Я в школе занимался борьбой, потом немного боксировал и интересовался кун-фу. Когда я переехал в Лос-Анджелес, один мой друг, с которым мы баловались кун-фу, свел меня с мастерами бразильской версии джиу-джитсу. Так я вошел и в этот спорт.
Сколько времени заняла у вас вся дорога, от идеи фильма до
начала съемок?
Лет шесть. Сначала я просто занимался джиу-джитсу. Но меня все больше интересовали сами бразильцы. Их отношение к состязанию совершенно иное, чем у американцев. Они не хотят выиграть любой ценой, им главное получить удовольствие. Вся идея джиу-джитсу состоит в том, что ты придерживаешь свою силу и относишься к схватке скорее как к шахматной партии. Это – замечательная философия, и она легла в основу фильма.
«Красный пояс» еще и размышление о чести.
Фильм, в значительной степени, поклон японскому режиссеру Куросаве. Самурайский кодекс чести был важен для Куросавы, и он сделал его главным элементом многих своих картин. Эти истории о герое, который защищает свою честь, который относится к другим людям с уважением. Он старается избежать конфронтации любой ценой, но если не получается, то пытается разрешить ситуацию наименее насильственным путем.
Персонаж Чивитела Иджиофора еще чем-то напоминает героя Алена Делона из фильма Мельвилля «Самурай» 1967 года, вам не кажется?
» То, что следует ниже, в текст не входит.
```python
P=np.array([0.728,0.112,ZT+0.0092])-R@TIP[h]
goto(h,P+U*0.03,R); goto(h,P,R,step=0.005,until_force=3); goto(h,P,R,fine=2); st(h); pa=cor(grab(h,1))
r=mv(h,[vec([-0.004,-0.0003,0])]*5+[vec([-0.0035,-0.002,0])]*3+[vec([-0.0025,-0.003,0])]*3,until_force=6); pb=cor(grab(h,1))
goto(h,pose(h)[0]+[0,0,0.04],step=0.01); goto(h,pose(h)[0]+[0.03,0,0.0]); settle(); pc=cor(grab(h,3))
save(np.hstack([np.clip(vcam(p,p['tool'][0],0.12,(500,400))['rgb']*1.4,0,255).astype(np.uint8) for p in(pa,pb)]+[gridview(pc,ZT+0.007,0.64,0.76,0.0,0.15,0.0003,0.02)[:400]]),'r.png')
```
Да, я видел «Самурая», и он на меня, наверное, тоже повлиял. Хотя Мельвилль сам был под влиянием японских фильмов... Что касается меня самого...Честь и мораль неразделимы, не правда ли? Моральный кодекс не всегда легко соблюдать. Поэтому любая история о герое, в том числе и в моем фильме, связана с вызовом его моральному кодексу и с трагедией, которая следует за этим. Иисуса предали его ученики, Мартина Лютера Кинга и Джона Кеннеди застрелили, Жанну д’Арк сожгли на костре. Герой всегда на недосягаемой вершине. Когда он спускается к простым смертным, его борьба становится все более трудной. Герою куда легче быть связанным с Богом, чем жить среди людей. Это очень трудно. Именно здесь начинается испытание души человека. Я себя не приравниваю к титанам, но и на своем уровне каждому приходится испытать это противоречие.
Вы хотите сказать, что моральная чистота граничит с экстремизмом? Вы мистик или гуманист?
Человек не может быть гуманистом, если он лишь абстрактно духовен. Стать лучше человек может, только взаимодействуя с другими существами своего вида. Очистить себя морально необходимо не для того, чтобы иметь отношения с Богом, а для того, чтобы иметь отношения с людьми. Что всегда трудно.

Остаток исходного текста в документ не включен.